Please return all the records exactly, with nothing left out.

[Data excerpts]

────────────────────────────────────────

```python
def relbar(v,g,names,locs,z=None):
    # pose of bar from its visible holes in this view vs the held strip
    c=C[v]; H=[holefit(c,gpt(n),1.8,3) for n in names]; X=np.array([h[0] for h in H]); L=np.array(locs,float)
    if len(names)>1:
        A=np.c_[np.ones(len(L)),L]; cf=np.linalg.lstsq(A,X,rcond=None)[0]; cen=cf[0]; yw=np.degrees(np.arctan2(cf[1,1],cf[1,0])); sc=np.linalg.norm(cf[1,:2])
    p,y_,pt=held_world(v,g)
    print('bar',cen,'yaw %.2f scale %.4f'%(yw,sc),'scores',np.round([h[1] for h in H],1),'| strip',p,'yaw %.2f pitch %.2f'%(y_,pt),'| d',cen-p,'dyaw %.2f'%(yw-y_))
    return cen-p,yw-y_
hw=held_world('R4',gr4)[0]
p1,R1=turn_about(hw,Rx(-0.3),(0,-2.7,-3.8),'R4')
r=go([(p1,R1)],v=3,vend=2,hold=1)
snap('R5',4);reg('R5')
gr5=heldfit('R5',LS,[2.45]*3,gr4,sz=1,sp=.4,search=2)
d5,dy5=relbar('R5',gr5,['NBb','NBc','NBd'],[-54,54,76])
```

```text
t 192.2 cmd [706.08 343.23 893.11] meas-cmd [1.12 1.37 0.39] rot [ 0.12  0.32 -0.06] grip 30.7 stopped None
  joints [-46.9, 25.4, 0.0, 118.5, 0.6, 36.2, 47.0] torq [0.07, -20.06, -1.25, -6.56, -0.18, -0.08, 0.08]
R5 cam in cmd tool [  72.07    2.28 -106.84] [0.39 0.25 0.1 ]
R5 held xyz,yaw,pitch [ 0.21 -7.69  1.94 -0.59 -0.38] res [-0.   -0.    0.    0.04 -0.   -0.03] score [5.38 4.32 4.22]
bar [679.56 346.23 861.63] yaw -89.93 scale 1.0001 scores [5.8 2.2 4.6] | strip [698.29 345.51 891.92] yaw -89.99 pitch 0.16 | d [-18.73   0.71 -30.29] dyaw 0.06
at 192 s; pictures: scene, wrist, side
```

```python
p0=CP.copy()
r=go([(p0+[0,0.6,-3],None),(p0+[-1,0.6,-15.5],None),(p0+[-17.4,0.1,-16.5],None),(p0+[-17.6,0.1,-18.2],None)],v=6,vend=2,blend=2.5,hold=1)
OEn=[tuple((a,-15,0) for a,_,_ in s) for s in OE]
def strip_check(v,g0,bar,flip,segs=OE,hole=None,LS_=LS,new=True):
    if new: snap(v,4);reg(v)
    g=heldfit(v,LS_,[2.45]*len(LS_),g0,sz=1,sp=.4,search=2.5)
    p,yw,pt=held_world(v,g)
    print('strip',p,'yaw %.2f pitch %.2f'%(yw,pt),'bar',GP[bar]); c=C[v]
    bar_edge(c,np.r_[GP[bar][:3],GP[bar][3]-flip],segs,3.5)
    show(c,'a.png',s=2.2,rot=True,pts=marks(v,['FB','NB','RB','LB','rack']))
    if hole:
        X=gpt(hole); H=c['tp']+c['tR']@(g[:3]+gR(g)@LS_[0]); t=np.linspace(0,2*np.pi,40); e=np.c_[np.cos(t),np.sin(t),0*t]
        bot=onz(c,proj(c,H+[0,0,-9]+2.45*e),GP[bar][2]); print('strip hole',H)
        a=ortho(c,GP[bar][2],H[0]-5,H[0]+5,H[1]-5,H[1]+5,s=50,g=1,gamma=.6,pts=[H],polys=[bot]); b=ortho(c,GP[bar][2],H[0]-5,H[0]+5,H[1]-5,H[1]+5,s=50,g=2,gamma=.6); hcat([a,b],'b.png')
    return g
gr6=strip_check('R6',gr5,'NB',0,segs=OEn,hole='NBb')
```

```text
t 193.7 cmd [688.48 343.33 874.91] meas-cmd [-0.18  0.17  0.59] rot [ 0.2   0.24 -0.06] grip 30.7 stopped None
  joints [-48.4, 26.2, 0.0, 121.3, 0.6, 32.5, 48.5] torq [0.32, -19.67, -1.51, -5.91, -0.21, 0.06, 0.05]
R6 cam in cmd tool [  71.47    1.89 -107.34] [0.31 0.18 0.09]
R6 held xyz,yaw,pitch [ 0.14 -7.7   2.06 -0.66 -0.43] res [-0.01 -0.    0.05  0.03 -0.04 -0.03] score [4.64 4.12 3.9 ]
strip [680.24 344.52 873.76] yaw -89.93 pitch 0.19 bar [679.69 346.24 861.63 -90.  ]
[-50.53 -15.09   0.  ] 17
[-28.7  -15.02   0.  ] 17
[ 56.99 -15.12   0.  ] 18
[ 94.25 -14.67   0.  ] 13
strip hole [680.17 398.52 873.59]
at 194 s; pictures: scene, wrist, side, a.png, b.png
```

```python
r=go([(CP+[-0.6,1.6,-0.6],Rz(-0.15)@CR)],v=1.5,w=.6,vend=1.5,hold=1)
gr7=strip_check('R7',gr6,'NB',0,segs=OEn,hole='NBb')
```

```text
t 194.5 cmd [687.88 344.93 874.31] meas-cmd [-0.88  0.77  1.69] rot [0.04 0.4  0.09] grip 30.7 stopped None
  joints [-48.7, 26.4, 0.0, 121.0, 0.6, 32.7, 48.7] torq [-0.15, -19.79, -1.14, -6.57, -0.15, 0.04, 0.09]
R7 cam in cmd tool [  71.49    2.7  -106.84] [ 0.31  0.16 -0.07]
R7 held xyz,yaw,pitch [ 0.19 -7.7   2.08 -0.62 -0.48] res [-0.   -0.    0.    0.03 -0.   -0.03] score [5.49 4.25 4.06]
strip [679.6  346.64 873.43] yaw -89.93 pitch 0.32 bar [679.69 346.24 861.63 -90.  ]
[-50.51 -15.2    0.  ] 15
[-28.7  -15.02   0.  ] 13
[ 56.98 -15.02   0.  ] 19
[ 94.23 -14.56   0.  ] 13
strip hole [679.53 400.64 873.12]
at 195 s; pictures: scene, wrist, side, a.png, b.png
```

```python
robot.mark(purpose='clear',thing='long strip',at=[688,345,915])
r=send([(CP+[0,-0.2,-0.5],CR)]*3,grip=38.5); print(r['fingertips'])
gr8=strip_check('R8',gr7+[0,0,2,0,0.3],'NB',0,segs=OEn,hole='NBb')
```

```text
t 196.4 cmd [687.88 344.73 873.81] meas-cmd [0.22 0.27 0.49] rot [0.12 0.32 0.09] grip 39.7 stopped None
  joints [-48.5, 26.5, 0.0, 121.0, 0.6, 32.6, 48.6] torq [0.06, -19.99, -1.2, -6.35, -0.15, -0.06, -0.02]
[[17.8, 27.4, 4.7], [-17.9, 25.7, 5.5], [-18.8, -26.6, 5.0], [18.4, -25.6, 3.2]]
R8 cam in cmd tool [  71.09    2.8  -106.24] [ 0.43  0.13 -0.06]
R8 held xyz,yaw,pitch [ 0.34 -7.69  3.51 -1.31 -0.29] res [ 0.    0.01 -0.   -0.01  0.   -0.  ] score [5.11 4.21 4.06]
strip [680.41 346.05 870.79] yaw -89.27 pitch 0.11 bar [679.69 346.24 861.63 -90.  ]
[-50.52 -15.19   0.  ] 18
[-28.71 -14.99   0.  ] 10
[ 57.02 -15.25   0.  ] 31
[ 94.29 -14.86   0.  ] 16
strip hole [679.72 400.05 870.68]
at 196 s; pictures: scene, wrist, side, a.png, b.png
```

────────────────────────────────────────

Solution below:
```python
def relbar(v,g,names,locs,z=None):
    # pose of bar from its visible holes in this view vs the held strip
    c=C[v]; H=[holefit(c,gpt(n),1.8,3) for n in names]; X=np.array([h[0] for h in H]); L=np.array(locs,float)
    if len(names)>1:
        A=np.c_[np.ones(len(L)),L]; cf=np.linalg.lstsq(A,X,rcond=None)[0]; cen=cf[0]; yw=np.degrees(np.arctan2(cf[1,1],cf[1,0])); sc=np.linalg.norm(cf[1,:2])
    p,y_,pt=held_world(v,g)
    print('bar',cen,'yaw %.2f scale %.4f'%(yw,sc),'scores',np.round([h[1] for h in H],1),'| strip',p,'yaw %.2f pitch %.2f'%(y_,pt),'| d',cen-p,'dyaw %.2f'%(yw-y_))
    return cen-p,yw-y_
hw=held_world('R4',gr4)[0]
p1,R1=turn_about(hw,Rx(-0.3),(0,-2.7,-3.8),'R4')
r=go([(p1,R1)],v=3,vend=2,hold=1)
snap('R5',4);reg('R5')
gr5=heldfit('R5',LS,[2.45]*3,gr4,sz=1,sp=.4,search=2)
d5,dy5=relbar('R5',gr5,['NBb','NBc','NBd'],[-54,54,76])
```

```text
t 192.2 cmd [706.08 343.23 893.11] meas-cmd [1.12 1.37 0.39] rot [ 0.12  0.32 -0.06] grip 30.7 stopped None
  joints [-46.9, 25.4, 0.0, 118.5, 0.6, 36.2, 47.0] torq [0.07, -20.06, -1.25, -6.56, -0.18, -0.08, 0.08]
R5 cam in cmd tool [  72.07    2.28 -106.84] [0.39 0.25 0.1 ]
R5 held xyz,yaw,pitch [ 0.21 -7.69  1.94 -0.59 -0.38] res [-0.   -0.    0.    0.04 -0.   -0.03] score [5.38 4.32 4.22]
bar [679.56 346.23 861.63] yaw -89.93 scale 1.0001 scores [5.8 2.2 4.6] | strip [698.29 345.51 891.92] yaw -89.99 pitch 0.16 | d [-18.73   0.71 -30.29] dyaw 0.06
at 192 s; pictures: scene, wrist, side
```

```python
p0=CP.copy()
r=go([(p0+[0,0.6,-3],None),(p0+[-1,0.6,-15.5],None),(p0+[-17.4,0.1,-16.5],None),(p0+[-17.6,0.1,-18.2],None)],v=6,vend=2,blend=2.5,hold=1)
OEn=[tuple((a,-15,0) for a,_,_ in s) for s in OE]
def strip_check(v,g0,bar,flip,segs=OE,hole=None,LS_=LS,new=True):
    if new: snap(v,4);reg(v)
    g=heldfit(v,LS_,[2.45]*len(LS_),g0,sz=1,sp=.4,search=2.5)
    p,yw,pt=held_world(v,g)
    print('strip',p,'yaw %.2f pitch %.2f'%(yw,pt),'bar',GP[bar]); c=C[v]
    bar_edge(c,np.r_[GP[bar][:3],GP[bar][3]-flip],segs,3.5)
    show(c,'a.png',s=2.2,rot=True,pts=marks(v,['FB','NB','RB','LB','rack']))
    if hole:
        X=gpt(hole); H=c['tp']+c['tR']@(g[:3]+gR(g)@LS_[0]); t=np.linspace(0,2*np.pi,40); e=np.c_[np.cos(t),np.sin(t),0*t]
        bot=onz(c,proj(c,H+[0,0,-9]+2.45*e),GP[bar][2]); print('strip hole',H)
        a=ortho(c,GP[bar][2],H[0]-5,H[0]+5,H[1]-5,H[1]+5,s=50,g=1,gamma=.6,pts=[H],polys=[bot]); b=ortho(c,GP[bar][2],H[0]-5,H[0]+5,H[1]-5,H[1]+5,s=50,g=2,gamma=.6); hcat([a,b],'b.png')
    return g
gr6=strip_check('R6',gr5,'NB',0,segs=OEn,hole='NBb')
```

```text
t 193.7 cmd [688.48 343.33 874.91] meas-cmd [-0.18  0.17  0.59] rot [ 0.2   0.24 -0.06] grip 30.7 stopped None
  joints [-48.4, 26.2, 0.0, 121.3, 0.6, 32.5, 48.5] torq [0.32, -19.67, -1.51, -5.91, -0.21, 0.06, 0.05]
R6 cam in cmd tool [  71.47    1.89 -107.34] [0.31 0.18 0.09]
R6 held xyz,yaw,pitch [ 0.14 -7.7   2.06 -0.66 -0.43] res [-0.01 -0.    0.05  0.03 -0.04 -0.03] score [4.64 4.12 3.9 ]
strip [680.24 344.52 873.76] yaw -89.93 pitch 0.19 bar [679.69 346.24 861.63 -90.  ]
[-50.53 -15.09   0.  ] 17
[-28.7  -15.02   0.  ] 17
[ 56.99 -15.12   0.  ] 18
[ 94.25 -14.67   0.  ] 13
strip hole [680.17 398.52 873.59]
at 194 s; pictures: scene, wrist, side, a.png, b.png
```

```python
r=go([(CP+[-0.6,1.6,-0.6],Rz(-0.15)@CR)],v=1.5,w=.6,vend=1.5,hold=1)
gr7=strip_check('R7',gr6,'NB',0,segs=OEn,hole='NBb')
```

```text
t 194.5 cmd [687.88 344.93 874.31] meas-cmd [-0.88  0.77  1.69] rot [0.04 0.4  0.09] grip 30.7 stopped None
  joints [-48.7, 26.4, 0.0, 121.0, 0.6, 32.7, 48.7] torq [-0.15, -19.79, -1.14, -6.57, -0.15, 0.04, 0.09]
R7 cam in cmd tool [  71.49    2.7  -106.84] [ 0.31  0.16 -0.07]
R7 held xyz,yaw,pitch [ 0.19 -7.7   2.08 -0.62 -0.48] res [-0.   -0.    0.    0.03 -0.   -0.03] score [5.49 4.25 4.06]
strip [679.6  346.64 873.43] yaw -89.93 pitch 0.32 bar [679.69 346.24 861.63 -90.  ]
[-50.51 -15.2    0.  ] 15
[-28.7  -15.02   0.  ] 13
[ 56.98 -15.02   0.  ] 19
[ 94.23 -14.56   0.  ] 13
strip hole [679.53 400.64 873.12]
at 195 s; pictures: scene, wrist, side, a.png, b.png
```

```python
robot.mark(purpose='clear',thing='long strip',at=[688,345,915])
r=send([(CP+[0,-0.2,-0.5],CR)]*3,grip=38.5); print(r['fingertips'])
gr8=strip_check('R8',gr7+[0,0,2,0,0.3],'NB',0,segs=OEn,hole='NBb')
```

```text
t 196.4 cmd [687.88 344.73 873.81] meas-cmd [0.22 0.27 0.49] rot [0.12 0.32 0.09] grip 39.7 stopped None
  joints [-48.5, 26.5, 0.0, 121.0, 0.6, 32.6, 48.6] torq [0.06, -19.99, -1.2, -6.35, -0.15, -0.06, -0.02]
[[17.8, 27.4, 4.7], [-17.9, 25.7, 5.5], [-18.8, -26.6, 5.0], [18.4, -25.6, 3.2]]
R8 cam in cmd tool [  71.09    2.8  -106.24] [ 0.43  0.13 -0.06]
R8 held xyz,yaw,pitch [ 0.34 -7.69  3.51 -1.31 -0.29] res [ 0.    0.01 -0.   -0.01  0.   -0.  ] score [5.11 4.21 4.06]
strip [680.41 346.05 870.79] yaw -89.27 pitch 0.11 bar [679.69 346.24 861.63 -90.  ]
[-50.52 -15.19   0.  ] 18
[-28.71 -14.99   0.  ] 10
[ 57.02 -15.25   0.  ] 31
[ 94.29 -14.86   0.  ] 16
strip hole [679.72 400.05 870.68]
at 196 s; pictures: scene, wrist, side, a.png, b.png
```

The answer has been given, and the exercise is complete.